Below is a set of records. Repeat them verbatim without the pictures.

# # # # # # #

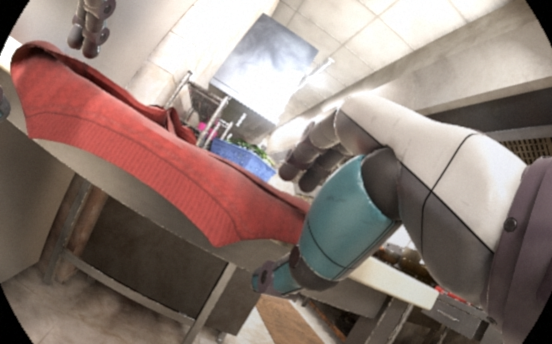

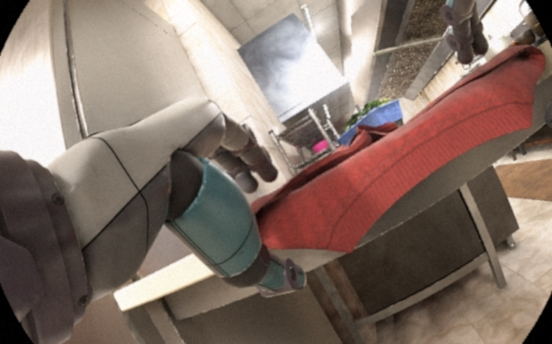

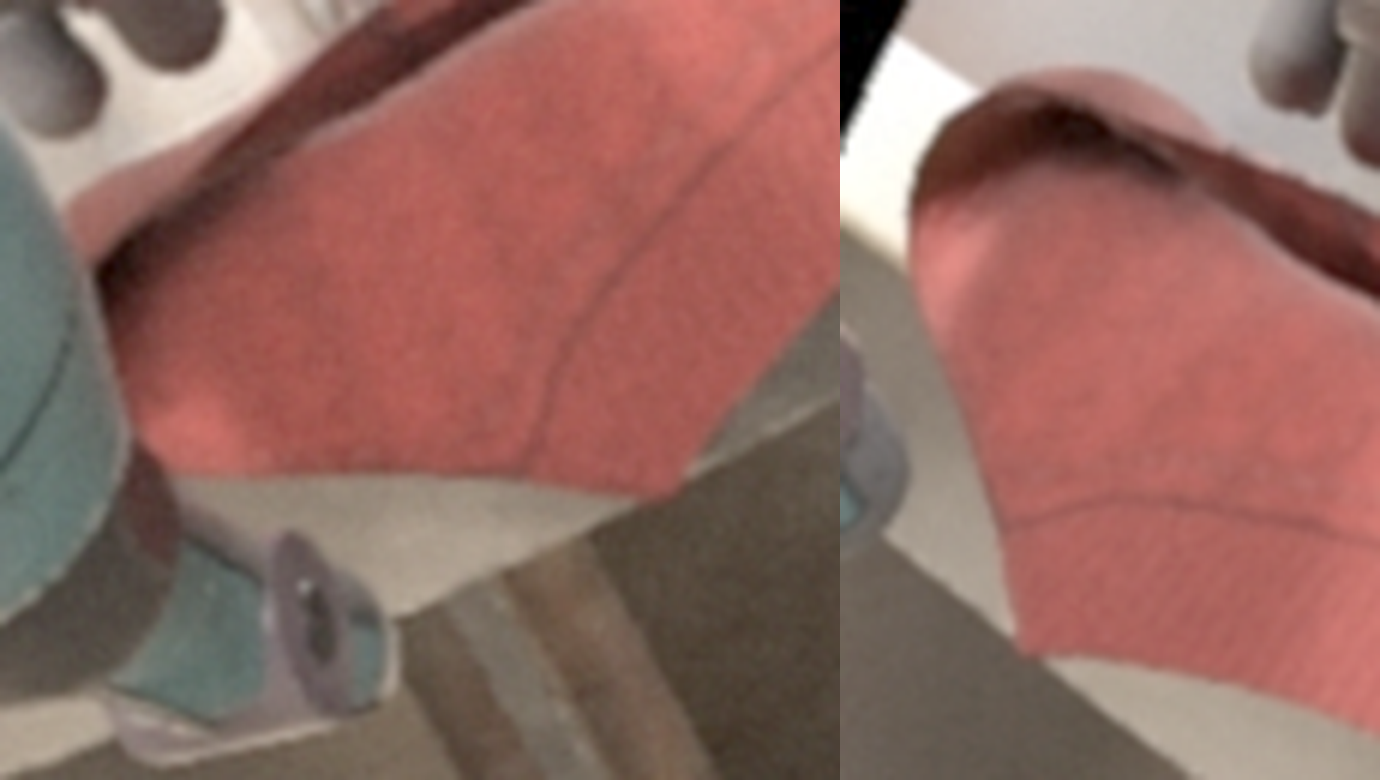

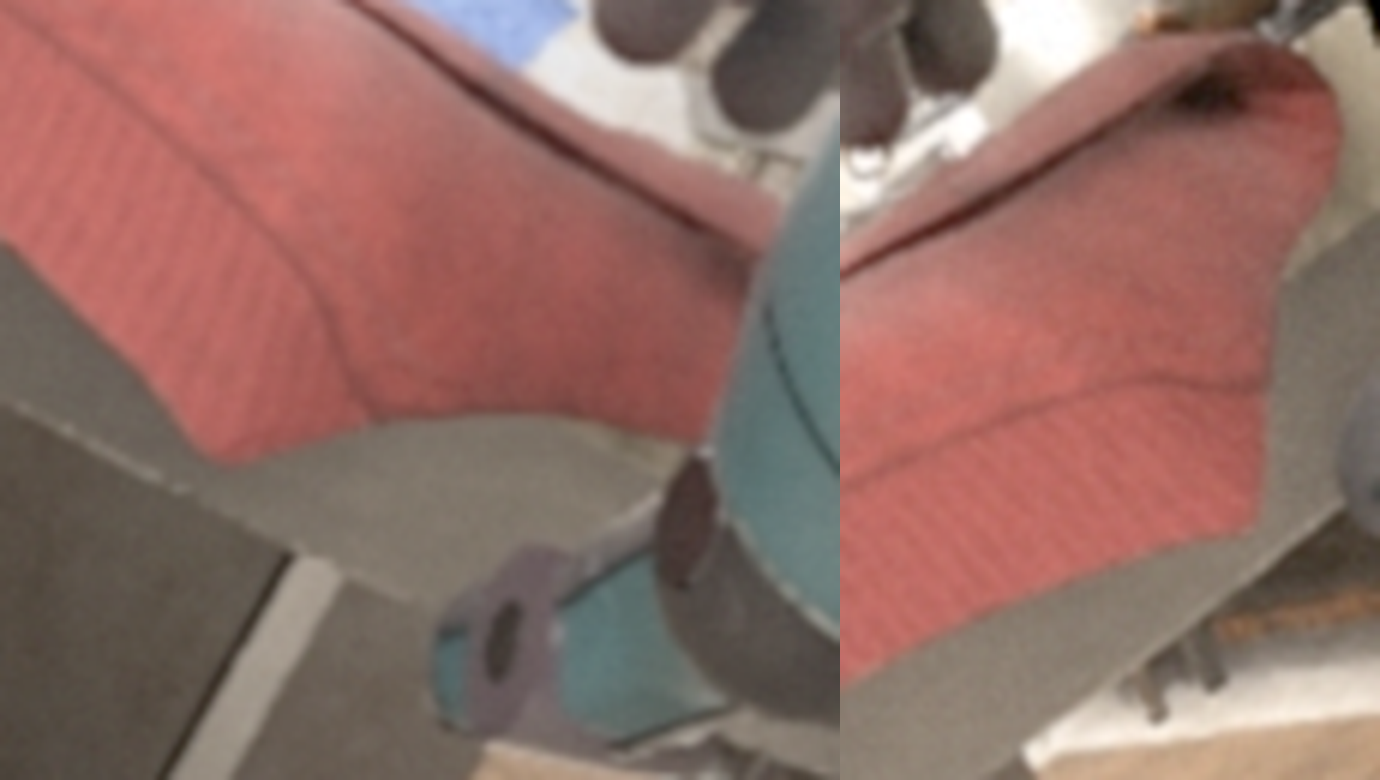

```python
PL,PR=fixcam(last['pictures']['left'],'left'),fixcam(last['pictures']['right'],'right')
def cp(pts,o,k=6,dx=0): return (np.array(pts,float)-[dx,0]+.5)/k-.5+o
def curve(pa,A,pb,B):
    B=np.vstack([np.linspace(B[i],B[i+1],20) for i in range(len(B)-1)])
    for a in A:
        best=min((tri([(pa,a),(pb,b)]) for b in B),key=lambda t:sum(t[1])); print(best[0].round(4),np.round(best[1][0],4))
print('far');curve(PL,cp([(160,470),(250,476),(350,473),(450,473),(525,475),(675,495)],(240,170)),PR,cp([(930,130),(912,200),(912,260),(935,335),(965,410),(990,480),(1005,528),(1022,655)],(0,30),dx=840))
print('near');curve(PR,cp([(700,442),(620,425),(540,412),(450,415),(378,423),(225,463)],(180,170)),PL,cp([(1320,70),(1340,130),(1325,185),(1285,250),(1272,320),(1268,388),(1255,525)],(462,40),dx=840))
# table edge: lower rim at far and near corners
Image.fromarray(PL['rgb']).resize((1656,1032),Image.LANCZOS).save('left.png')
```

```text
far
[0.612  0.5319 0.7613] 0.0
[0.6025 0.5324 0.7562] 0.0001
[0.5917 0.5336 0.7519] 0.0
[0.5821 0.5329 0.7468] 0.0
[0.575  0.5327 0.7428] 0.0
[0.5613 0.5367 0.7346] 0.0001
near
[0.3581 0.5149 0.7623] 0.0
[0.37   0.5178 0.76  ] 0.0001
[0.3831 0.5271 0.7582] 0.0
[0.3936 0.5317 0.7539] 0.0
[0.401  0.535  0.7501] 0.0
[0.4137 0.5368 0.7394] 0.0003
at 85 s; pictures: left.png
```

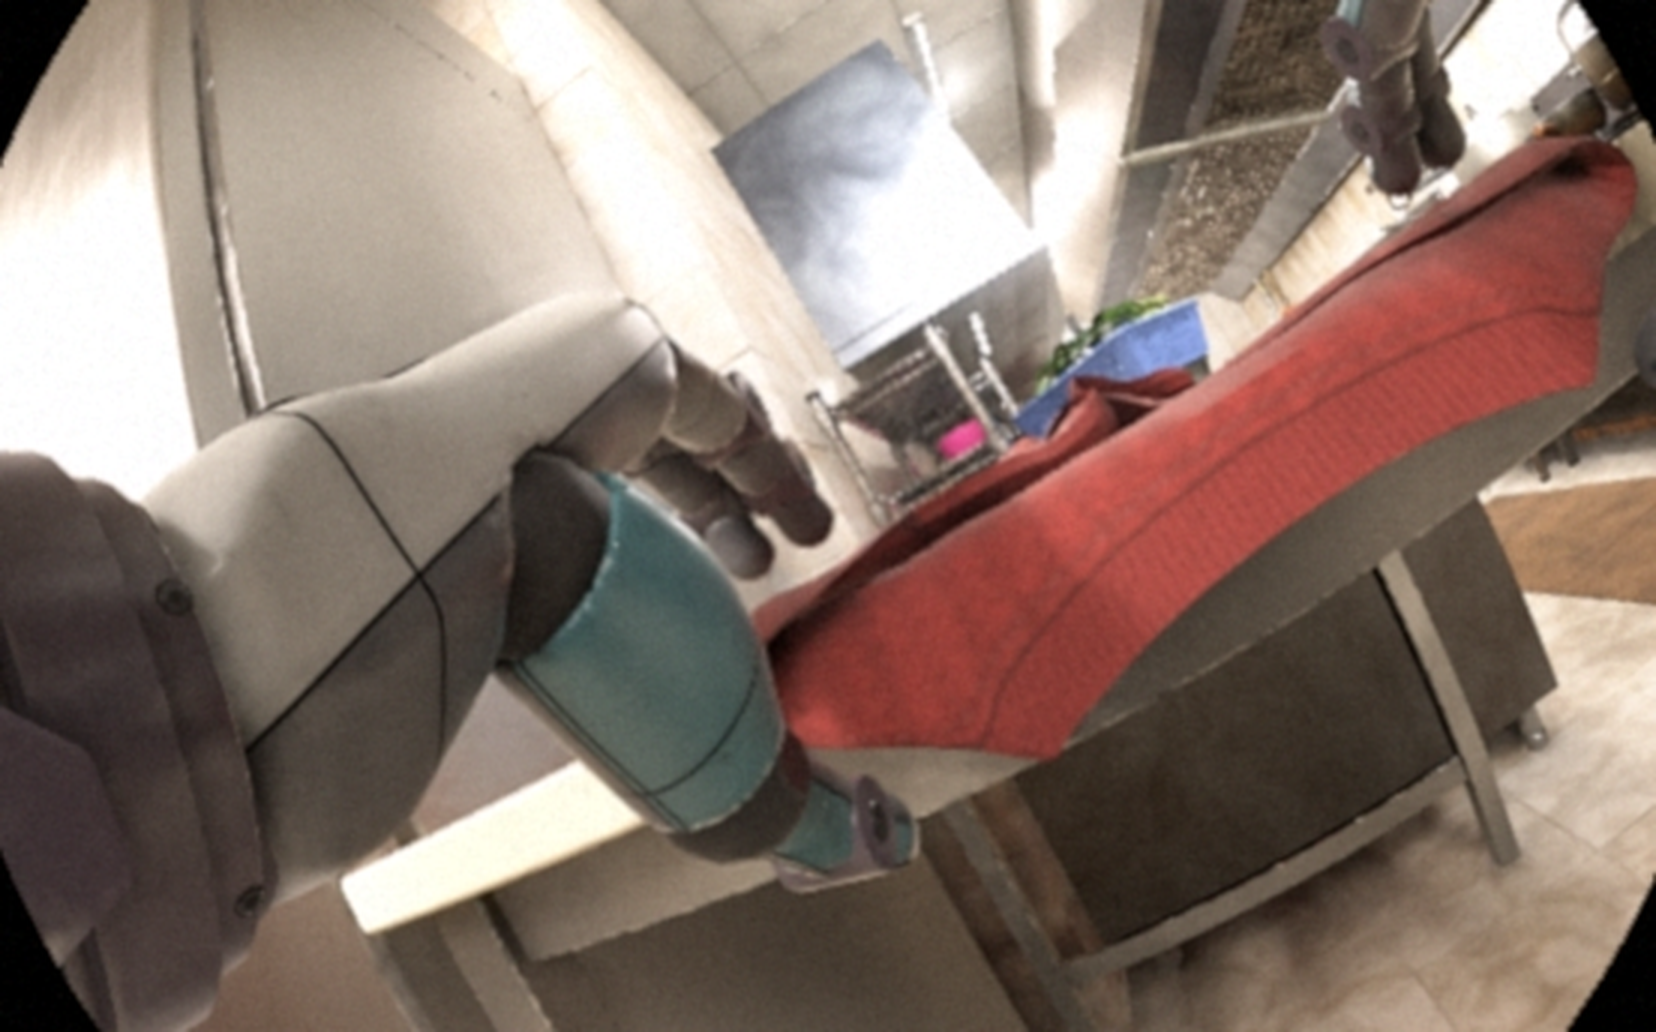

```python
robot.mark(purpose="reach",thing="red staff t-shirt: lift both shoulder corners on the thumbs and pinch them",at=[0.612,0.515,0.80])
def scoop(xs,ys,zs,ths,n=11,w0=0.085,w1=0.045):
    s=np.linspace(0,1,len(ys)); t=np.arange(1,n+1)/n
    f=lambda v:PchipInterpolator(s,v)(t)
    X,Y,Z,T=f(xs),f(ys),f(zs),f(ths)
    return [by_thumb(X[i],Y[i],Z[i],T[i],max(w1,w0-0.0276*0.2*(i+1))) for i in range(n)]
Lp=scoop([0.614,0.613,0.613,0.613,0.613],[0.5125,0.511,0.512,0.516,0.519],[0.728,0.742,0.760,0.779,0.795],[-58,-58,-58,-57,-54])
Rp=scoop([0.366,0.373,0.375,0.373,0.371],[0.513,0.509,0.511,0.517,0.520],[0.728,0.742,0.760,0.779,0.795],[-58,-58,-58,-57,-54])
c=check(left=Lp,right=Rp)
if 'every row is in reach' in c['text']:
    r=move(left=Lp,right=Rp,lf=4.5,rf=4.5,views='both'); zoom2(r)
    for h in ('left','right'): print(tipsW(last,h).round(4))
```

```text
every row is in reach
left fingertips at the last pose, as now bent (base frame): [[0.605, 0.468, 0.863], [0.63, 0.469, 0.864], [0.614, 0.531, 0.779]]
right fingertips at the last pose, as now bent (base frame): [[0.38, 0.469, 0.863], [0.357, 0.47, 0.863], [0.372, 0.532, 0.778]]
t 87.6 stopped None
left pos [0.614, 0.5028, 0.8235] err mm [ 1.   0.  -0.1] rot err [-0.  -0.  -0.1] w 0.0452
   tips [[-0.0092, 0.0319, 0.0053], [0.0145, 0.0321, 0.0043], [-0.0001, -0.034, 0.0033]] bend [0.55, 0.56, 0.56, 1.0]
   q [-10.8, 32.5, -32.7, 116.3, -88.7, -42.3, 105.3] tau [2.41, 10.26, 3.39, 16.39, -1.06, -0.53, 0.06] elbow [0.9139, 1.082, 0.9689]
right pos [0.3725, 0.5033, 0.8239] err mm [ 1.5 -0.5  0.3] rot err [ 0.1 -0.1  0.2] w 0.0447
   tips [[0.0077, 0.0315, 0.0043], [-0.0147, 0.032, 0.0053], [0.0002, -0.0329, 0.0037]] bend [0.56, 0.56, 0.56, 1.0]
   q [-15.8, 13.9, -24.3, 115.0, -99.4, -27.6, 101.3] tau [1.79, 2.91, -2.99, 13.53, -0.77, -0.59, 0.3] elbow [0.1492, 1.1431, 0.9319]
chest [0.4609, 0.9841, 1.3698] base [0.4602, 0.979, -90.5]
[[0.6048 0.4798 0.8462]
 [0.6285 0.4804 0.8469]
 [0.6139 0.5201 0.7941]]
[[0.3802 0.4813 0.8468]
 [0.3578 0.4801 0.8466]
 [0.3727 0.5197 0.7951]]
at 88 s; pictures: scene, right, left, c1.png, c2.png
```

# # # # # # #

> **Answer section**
```python
PL,PR=fixcam(last['pictures']['left'],'left'),fixcam(last['pictures']['right'],'right')
def cp(pts,o,k=6,dx=0): return (np.array(pts,float)-[dx,0]+.5)/k-.5+o
def curve(pa,A,pb,B):
    B=np.vstack([np.linspace(B[i],B[i+1],20) for i in range(len(B)-1)])
    for a in A:
        best=min((tri([(pa,a),(pb,b)]) for b in B),key=lambda t:sum(t[1])); print(best[0].round(4),np.round(best[1][0],4))
print('far');curve(PL,cp([(160,470),(250,476),(350,473),(450,473),(525,475),(675,495)],(240,170)),PR,cp([(930,130),(912,200),(912,260),(935,335),(965,410),(990,480),(1005,528),(1022,655)],(0,30),dx=840))
print('near');curve(PR,cp([(700,442),(620,425),(540,412),(450,415),(378,423),(225,463)],(180,170)),PL,cp([(1320,70),(1340,130),(1325,185),(1285,250),(1272,320),(1268,388),(1255,525)],(462,40),dx=840))
# table edge: lower rim at far and near corners
Image.fromarray(PL['rgb']).resize((1656,1032),Image.LANCZOS).save('left.png')
```

```text
far
[0.612  0.5319 0.7613] 0.0
[0.6025 0.5324 0.7562] 0.0001
[0.5917 0.5336 0.7519] 0.0
[0.5821 0.5329 0.7468] 0.0
[0.575  0.5327 0.7428] 0.0
[0.5613 0.5367 0.7346] 0.0001
near
[0.3581 0.5149 0.7623] 0.0
[0.37   0.5178 0.76  ] 0.0001
[0.3831 0.5271 0.7582] 0.0
[0.3936 0.5317 0.7539] 0.0
[0.401  0.535  0.7501] 0.0
[0.4137 0.5368 0.7394] 0.0003
at 85 s; pictures: left.png
```


```python
robot.mark(purpose="reach",thing="red staff t-shirt: lift both shoulder corners on the thumbs and pinch them",at=[0.612,0.515,0.80])
def scoop(xs,ys,zs,ths,n=11,w0=0.085,w1=0.045):
    s=np.linspace(0,1,len(ys)); t=np.arange(1,n+1)/n
    f=lambda v:PchipInterpolator(s,v)(t)
    X,Y,Z,T=f(xs),f(ys),f(zs),f(ths)
    return [by_thumb(X[i],Y[i],Z[i],T[i],max(w1,w0-0.0276*0.2*(i+1))) for i in range(n)]
Lp=scoop([0.614,0.613,0.613,0.613,0.613],[0.5125,0.511,0.512,0.516,0.519],[0.728,0.742,0.760,0.779,0.795],[-58,-58,-58,-57,-54])
Rp=scoop([0.366,0.373,0.375,0.373,0.371],[0.513,0.509,0.511,0.517,0.520],[0.728,0.742,0.760,0.779,0.795],[-58,-58,-58,-57,-54])
c=check(left=Lp,right=Rp)
if 'every row is in reach' in c['text']:
    r=move(left=Lp,right=Rp,lf=4.5,rf=4.5,views='both'); zoom2(r)
    for h in ('left','right'): print(tipsW(last,h).round(4))
```

```text
every row is in reach
left fingertips at the last pose, as now bent (base frame): [[0.605, 0.468, 0.863], [0.63, 0.469, 0.864], [0.614, 0.531, 0.779]]
right fingertips at the last pose, as now bent (base frame): [[0.38, 0.469, 0.863], [0.357, 0.47, 0.863], [0.372, 0.532, 0.778]]
t 87.6 stopped None
left pos [0.614, 0.5028, 0.8235] err mm [ 1.   0.  -0.1] rot err [-0.  -0.  -0.1] w 0.0452
   tips [[-0.0092, 0.0319, 0.0053], [0.0145, 0.0321, 0.0043], [-0.0001, -0.034, 0.0033]] bend [0.55, 0.56, 0.56, 1.0]
   q [-10.8, 32.5, -32.7, 116.3, -88.7, -42.3, 105.3] tau [2.41, 10.26, 3.39, 16.39, -1.06, -0.53, 0.06] elbow [0.9139, 1.082, 0.9689]
right pos [0.3725, 0.5033, 0.8239] err mm [ 1.5 -0.5  0.3] rot err [ 0.1 -0.1  0.2] w 0.0447
   tips [[0.0077, 0.0315, 0.0043], [-0.0147, 0.032, 0.0053], [0.0002, -0.0329, 0.0037]] bend [0.56, 0.56, 0.56, 1.0]
   q [-15.8, 13.9, -24.3, 115.0, -99.4, -27.6, 101.3] tau [1.79, 2.91, -2.99, 13.53, -0.77, -0.59, 0.3] elbow [0.1492, 1.1431, 0.9319]
chest [0.4609, 0.9841, 1.3698] base [0.4602, 0.979, -90.5]
[[0.6048 0.4798 0.8462]
 [0.6285 0.4804 0.8469]
 [0.6139 0.5201 0.7941]]
[[0.3802 0.4813 0.8468]
 [0.3578 0.4801 0.8466]
 [0.3727 0.5197 0.7951]]
at 88 s; pictures: scene, right, left, c1.png, c2.png
```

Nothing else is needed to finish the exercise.